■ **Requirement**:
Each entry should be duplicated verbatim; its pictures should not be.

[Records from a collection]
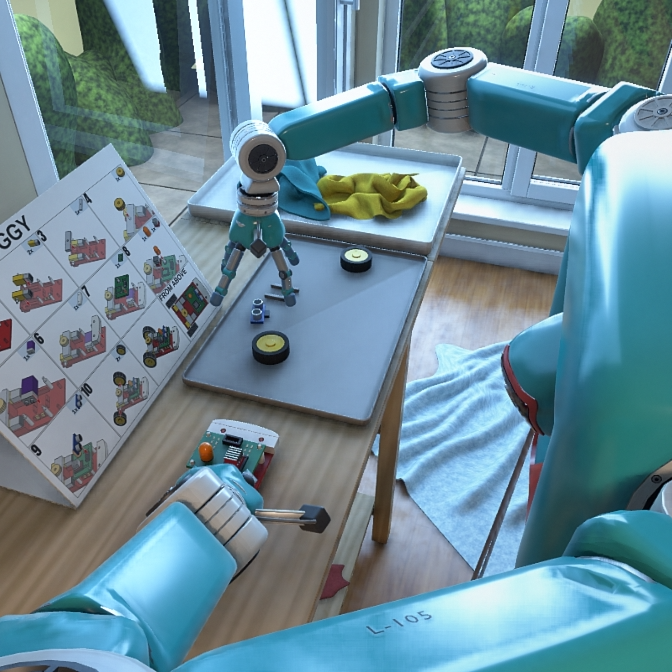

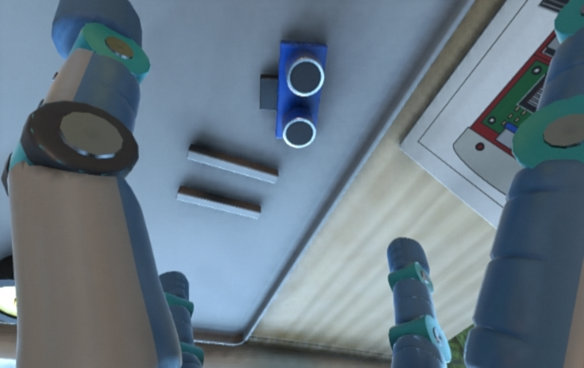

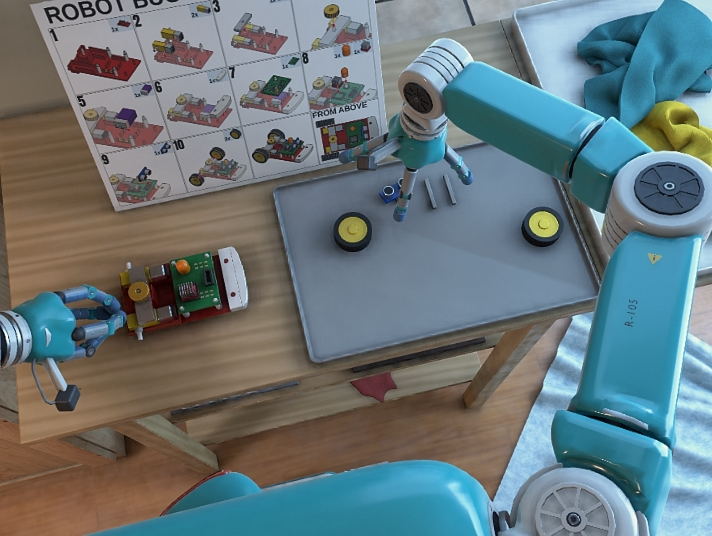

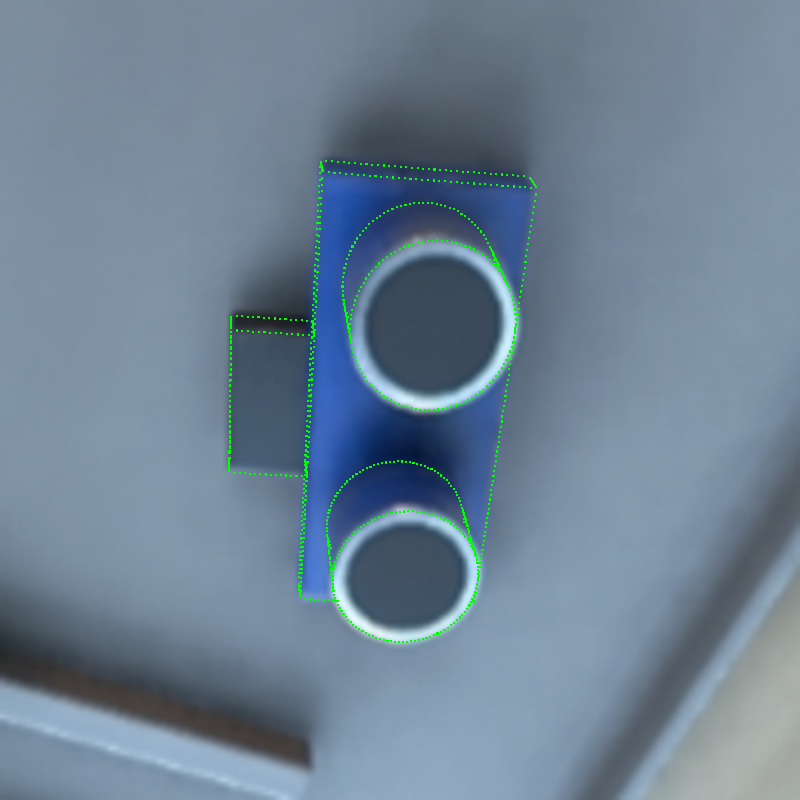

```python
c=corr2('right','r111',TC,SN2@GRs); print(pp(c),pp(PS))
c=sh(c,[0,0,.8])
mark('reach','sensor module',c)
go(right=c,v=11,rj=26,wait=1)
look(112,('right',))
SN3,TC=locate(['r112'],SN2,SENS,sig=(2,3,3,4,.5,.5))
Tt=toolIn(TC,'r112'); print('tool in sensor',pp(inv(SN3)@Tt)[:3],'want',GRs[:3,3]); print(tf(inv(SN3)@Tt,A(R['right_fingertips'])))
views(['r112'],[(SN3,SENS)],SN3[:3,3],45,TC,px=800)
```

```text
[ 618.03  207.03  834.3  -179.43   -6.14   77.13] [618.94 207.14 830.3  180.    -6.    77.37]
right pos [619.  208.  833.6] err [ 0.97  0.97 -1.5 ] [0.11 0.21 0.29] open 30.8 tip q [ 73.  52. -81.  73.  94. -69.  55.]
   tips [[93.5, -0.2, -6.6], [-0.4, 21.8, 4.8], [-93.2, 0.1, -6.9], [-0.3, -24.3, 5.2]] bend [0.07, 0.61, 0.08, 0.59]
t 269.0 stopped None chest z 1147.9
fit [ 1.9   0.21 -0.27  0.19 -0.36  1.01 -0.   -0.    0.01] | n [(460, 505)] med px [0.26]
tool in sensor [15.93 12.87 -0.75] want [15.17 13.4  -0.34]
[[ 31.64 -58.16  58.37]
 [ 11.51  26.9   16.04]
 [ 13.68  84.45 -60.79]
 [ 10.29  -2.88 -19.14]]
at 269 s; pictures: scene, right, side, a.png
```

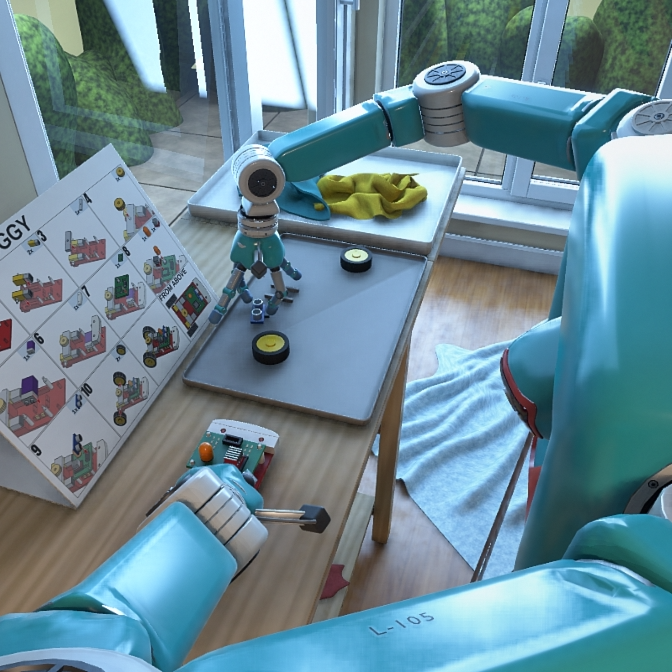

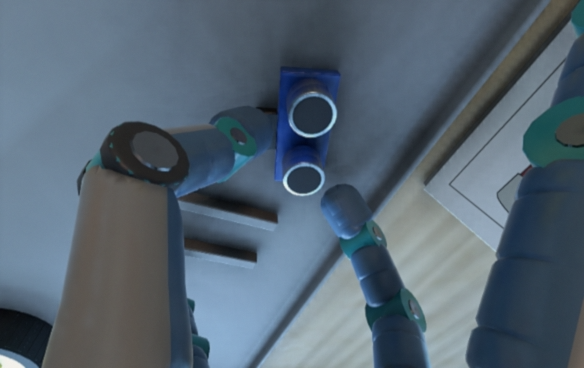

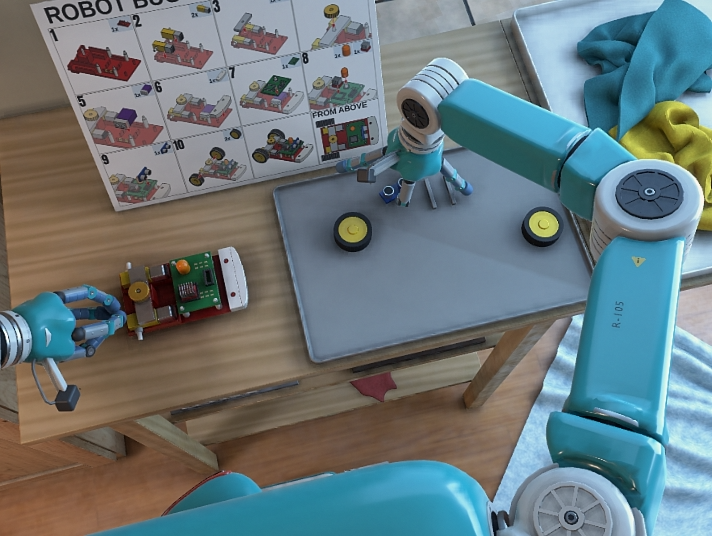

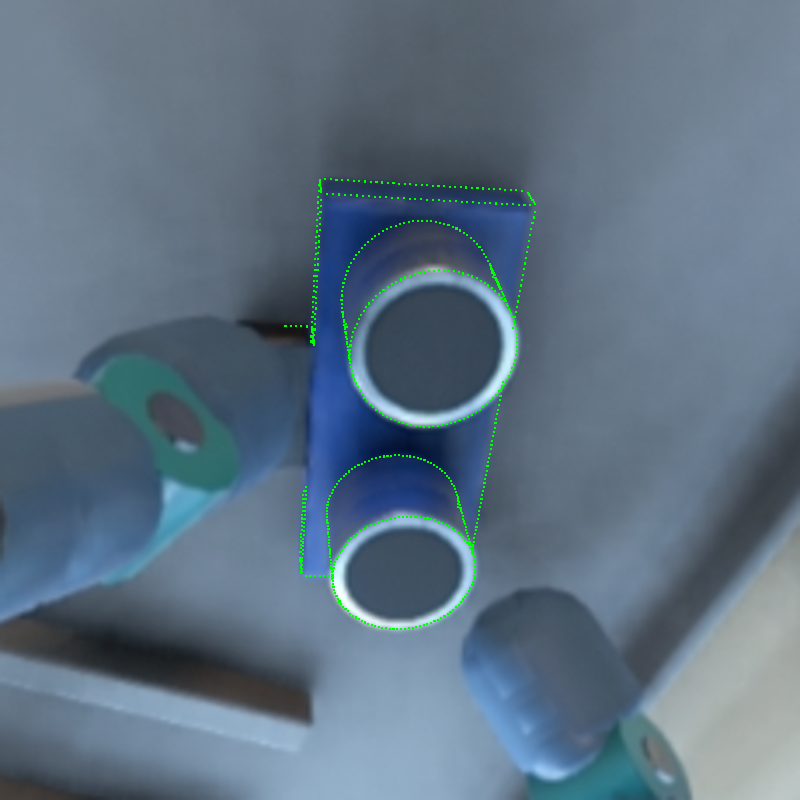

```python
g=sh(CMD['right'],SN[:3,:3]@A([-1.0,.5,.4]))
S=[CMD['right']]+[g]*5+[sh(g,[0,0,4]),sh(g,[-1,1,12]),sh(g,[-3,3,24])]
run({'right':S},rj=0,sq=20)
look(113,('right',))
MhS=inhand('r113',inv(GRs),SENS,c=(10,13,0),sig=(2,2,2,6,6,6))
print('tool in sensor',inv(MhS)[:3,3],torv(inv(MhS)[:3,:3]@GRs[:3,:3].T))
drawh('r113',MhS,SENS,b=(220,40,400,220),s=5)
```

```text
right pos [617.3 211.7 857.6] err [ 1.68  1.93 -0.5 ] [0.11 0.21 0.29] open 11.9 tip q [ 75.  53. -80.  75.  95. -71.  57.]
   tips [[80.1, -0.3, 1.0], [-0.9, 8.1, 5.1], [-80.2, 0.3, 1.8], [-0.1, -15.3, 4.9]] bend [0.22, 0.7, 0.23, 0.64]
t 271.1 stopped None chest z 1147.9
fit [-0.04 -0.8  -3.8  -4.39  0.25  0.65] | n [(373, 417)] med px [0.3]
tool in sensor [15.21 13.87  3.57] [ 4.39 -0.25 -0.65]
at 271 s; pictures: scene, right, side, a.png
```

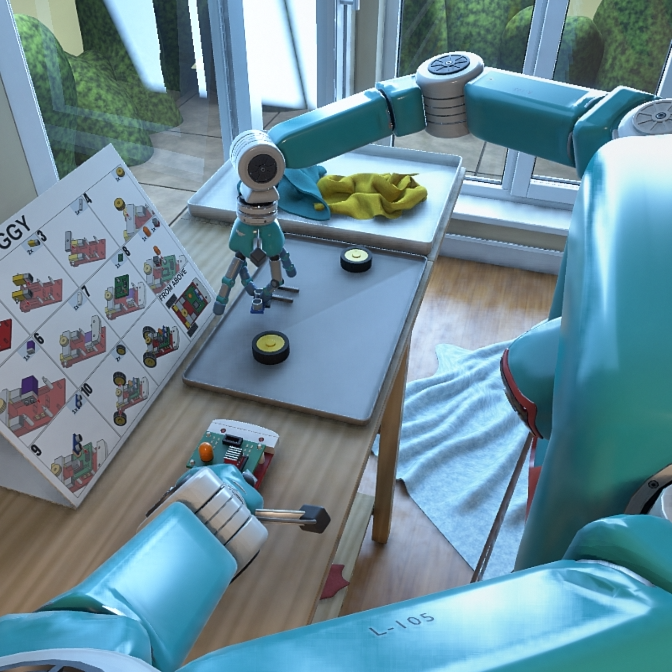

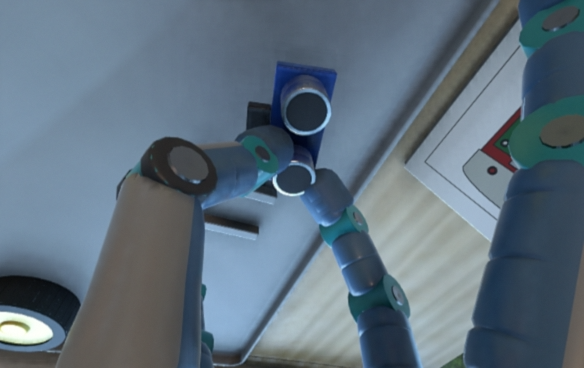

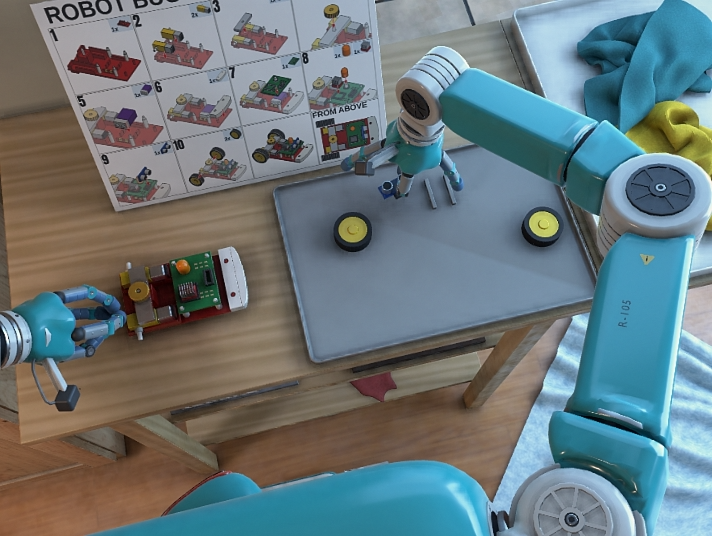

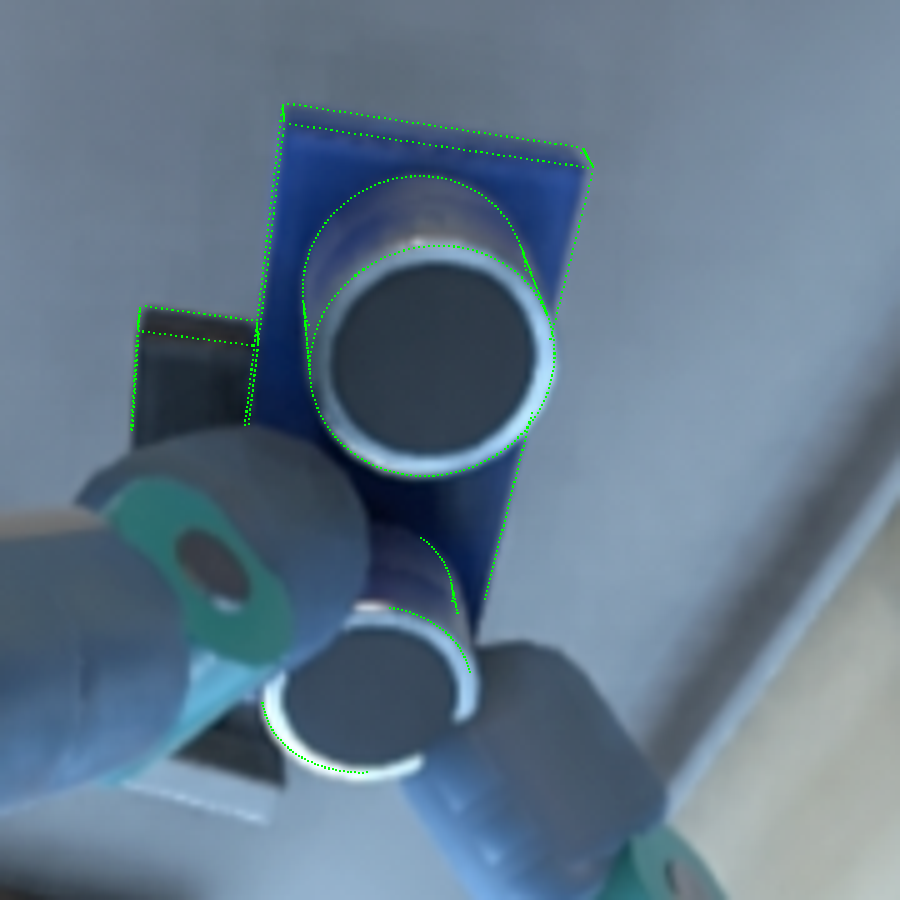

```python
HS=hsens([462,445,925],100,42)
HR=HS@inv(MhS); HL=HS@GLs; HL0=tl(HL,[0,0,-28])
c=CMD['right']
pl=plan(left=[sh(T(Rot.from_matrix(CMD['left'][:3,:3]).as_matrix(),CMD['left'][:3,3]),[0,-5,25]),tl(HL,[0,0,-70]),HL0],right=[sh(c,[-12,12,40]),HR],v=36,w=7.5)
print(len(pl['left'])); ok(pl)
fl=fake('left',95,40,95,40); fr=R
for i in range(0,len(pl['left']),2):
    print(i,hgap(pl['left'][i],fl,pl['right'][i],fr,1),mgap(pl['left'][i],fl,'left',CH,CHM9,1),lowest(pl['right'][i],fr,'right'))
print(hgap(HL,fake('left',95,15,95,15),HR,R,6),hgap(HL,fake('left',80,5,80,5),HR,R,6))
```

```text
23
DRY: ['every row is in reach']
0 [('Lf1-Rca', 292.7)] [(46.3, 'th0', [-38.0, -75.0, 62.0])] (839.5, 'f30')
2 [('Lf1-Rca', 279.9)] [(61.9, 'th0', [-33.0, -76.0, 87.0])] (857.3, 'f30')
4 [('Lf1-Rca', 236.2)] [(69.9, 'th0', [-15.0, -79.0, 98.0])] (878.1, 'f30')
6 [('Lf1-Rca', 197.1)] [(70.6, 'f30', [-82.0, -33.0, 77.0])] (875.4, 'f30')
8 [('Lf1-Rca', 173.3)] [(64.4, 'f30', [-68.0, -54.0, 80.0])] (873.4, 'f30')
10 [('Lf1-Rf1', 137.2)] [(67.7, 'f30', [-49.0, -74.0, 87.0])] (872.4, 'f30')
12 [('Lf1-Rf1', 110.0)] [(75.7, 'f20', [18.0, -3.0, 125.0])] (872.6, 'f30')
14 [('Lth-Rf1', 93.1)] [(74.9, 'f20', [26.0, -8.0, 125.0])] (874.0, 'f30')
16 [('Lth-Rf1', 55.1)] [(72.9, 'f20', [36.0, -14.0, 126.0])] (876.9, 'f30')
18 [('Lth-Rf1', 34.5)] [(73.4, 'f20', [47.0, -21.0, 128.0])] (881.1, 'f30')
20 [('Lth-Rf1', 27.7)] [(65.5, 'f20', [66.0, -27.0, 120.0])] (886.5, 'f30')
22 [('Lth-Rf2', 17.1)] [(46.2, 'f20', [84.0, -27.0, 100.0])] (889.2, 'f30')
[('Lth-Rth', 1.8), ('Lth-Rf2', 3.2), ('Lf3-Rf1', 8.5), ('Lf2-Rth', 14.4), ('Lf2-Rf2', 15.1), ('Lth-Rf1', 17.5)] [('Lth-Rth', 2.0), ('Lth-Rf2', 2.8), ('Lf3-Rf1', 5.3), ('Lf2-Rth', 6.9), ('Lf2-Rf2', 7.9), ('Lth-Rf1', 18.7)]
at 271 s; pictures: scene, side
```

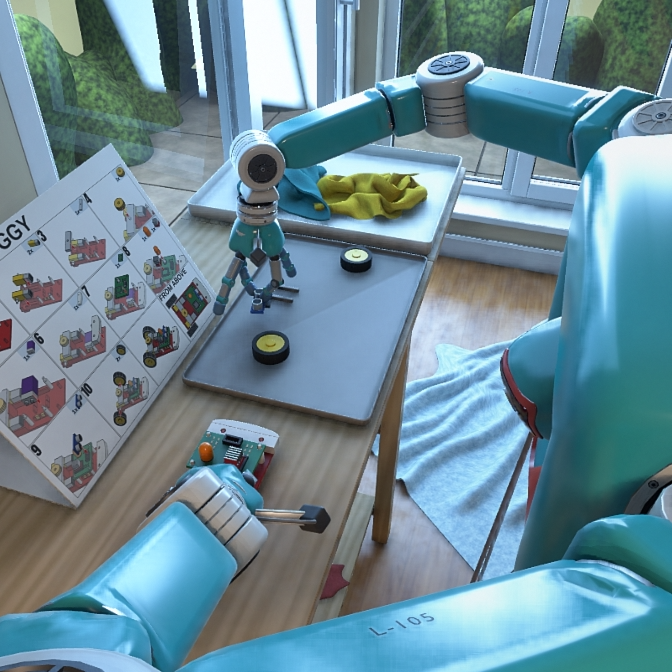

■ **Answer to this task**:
```python
c=corr2('right','r111',TC,SN2@GRs); print(pp(c),pp(PS))
c=sh(c,[0,0,.8])
mark('reach','sensor module',c)
go(right=c,v=11,rj=26,wait=1)
look(112,('right',))
SN3,TC=locate(['r112'],SN2,SENS,sig=(2,3,3,4,.5,.5))
Tt=toolIn(TC,'r112'); print('tool in sensor',pp(inv(SN3)@Tt)[:3],'want',GRs[:3,3]); print(tf(inv(SN3)@Tt,A(R['right_fingertips'])))
views(['r112'],[(SN3,SENS)],SN3[:3,3],45,TC,px=800)
```

```text
[ 618.03  207.03  834.3  -179.43   -6.14   77.13] [618.94 207.14 830.3  180.    -6.    77.37]
right pos [619.  208.  833.6] err [ 0.97  0.97 -1.5 ] [0.11 0.21 0.29] open 30.8 tip q [ 73.  52. -81.  73.  94. -69.  55.]
   tips [[93.5, -0.2, -6.6], [-0.4, 21.8, 4.8], [-93.2, 0.1, -6.9], [-0.3, -24.3, 5.2]] bend [0.07, 0.61, 0.08, 0.59]
t 269.0 stopped None chest z 1147.9
fit [ 1.9   0.21 -0.27  0.19 -0.36  1.01 -0.   -0.    0.01] | n [(460, 505)] med px [0.26]
tool in sensor [15.93 12.87 -0.75] want [15.17 13.4  -0.34]
[[ 31.64 -58.16  58.37]
 [ 11.51  26.9   16.04]
 [ 13.68  84.45 -60.79]
 [ 10.29  -2.88 -19.14]]
at 269 s; pictures: scene, right, side, a.png
```





```python
g=sh(CMD['right'],SN[:3,:3]@A([-1.0,.5,.4]))
S=[CMD['right']]+[g]*5+[sh(g,[0,0,4]),sh(g,[-1,1,12]),sh(g,[-3,3,24])]
run({'right':S},rj=0,sq=20)
look(113,('right',))
MhS=inhand('r113',inv(GRs),SENS,c=(10,13,0),sig=(2,2,2,6,6,6))
print('tool in sensor',inv(MhS)[:3,3],torv(inv(MhS)[:3,:3]@GRs[:3,:3].T))
drawh('r113',MhS,SENS,b=(220,40,400,220),s=5)
```

```text
right pos [617.3 211.7 857.6] err [ 1.68  1.93 -0.5 ] [0.11 0.21 0.29] open 11.9 tip q [ 75.  53. -80.  75.  95. -71.  57.]
   tips [[80.1, -0.3, 1.0], [-0.9, 8.1, 5.1], [-80.2, 0.3, 1.8], [-0.1, -15.3, 4.9]] bend [0.22, 0.7, 0.23, 0.64]
t 271.1 stopped None chest z 1147.9
fit [-0.04 -0.8  -3.8  -4.39  0.25  0.65] | n [(373, 417)] med px [0.3]
tool in sensor [15.21 13.87  3.57] [ 4.39 -0.25 -0.65]
at 271 s; pictures: scene, right, side, a.png
```





```python
HS=hsens([462,445,925],100,42)
HR=HS@inv(MhS); HL=HS@GLs; HL0=tl(HL,[0,0,-28])
c=CMD['right']
pl=plan(left=[sh(T(Rot.from_matrix(CMD['left'][:3,:3]).as_matrix(),CMD['left'][:3,3]),[0,-5,25]),tl(HL,[0,0,-70]),HL0],right=[sh(c,[-12,12,40]),HR],v=36,w=7.5)
print(len(pl['left'])); ok(pl)
fl=fake('left',95,40,95,40); fr=R
for i in range(0,len(pl['left']),2):
    print(i,hgap(pl['left'][i],fl,pl['right'][i],fr,1),mgap(pl['left'][i],fl,'left',CH,CHM9,1),lowest(pl['right'][i],fr,'right'))
print(hgap(HL,fake('left',95,15,95,15),HR,R,6),hgap(HL,fake('left',80,5,80,5),HR,R,6))
```

```text
23
DRY: ['every row is in reach']
0 [('Lf1-Rca', 292.7)] [(46.3, 'th0', [-38.0, -75.0, 62.0])] (839.5, 'f30')
2 [('Lf1-Rca', 279.9)] [(61.9, 'th0', [-33.0, -76.0, 87.0])] (857.3, 'f30')
4 [('Lf1-Rca', 236.2)] [(69.9, 'th0', [-15.0, -79.0, 98.0])] (878.1, 'f30')
6 [('Lf1-Rca', 197.1)] [(70.6, 'f30', [-82.0, -33.0, 77.0])] (875.4, 'f30')
8 [('Lf1-Rca', 173.3)] [(64.4, 'f30', [-68.0, -54.0, 80.0])] (873.4, 'f30')
10 [('Lf1-Rf1', 137.2)] [(67.7, 'f30', [-49.0, -74.0, 87.0])] (872.4, 'f30')
12 [('Lf1-Rf1', 110.0)] [(75.7, 'f20', [18.0, -3.0, 125.0])] (872.6, 'f30')
14 [('Lth-Rf1', 93.1)] [(74.9, 'f20', [26.0, -8.0, 125.0])] (874.0, 'f30')
16 [('Lth-Rf1', 55.1)] [(72.9, 'f20', [36.0, -14.0, 126.0])] (876.9, 'f30')
18 [('Lth-Rf1', 34.5)] [(73.4, 'f20', [47.0, -21.0, 128.0])] (881.1, 'f30')
20 [('Lth-Rf1', 27.7)] [(65.5, 'f20', [66.0, -27.0, 120.0])] (886.5, 'f30')
22 [('Lth-Rf2', 17.1)] [(46.2, 'f20', [84.0, -27.0, 100.0])] (889.2, 'f30')
[('Lth-Rth', 1.8), ('Lth-Rf2', 3.2), ('Lf3-Rf1', 8.5), ('Lf2-Rth', 14.4), ('Lf2-Rf2', 15.1), ('Lth-Rf1', 17.5)] [('Lth-Rth', 2.0), ('Lth-Rf2', 2.8), ('Lf3-Rf1', 5.3), ('Lf2-Rth', 6.9), ('Lf2-Rf2', 7.9), ('Lth-Rf1', 18.7)]
at 271 s; pictures: scene, side
```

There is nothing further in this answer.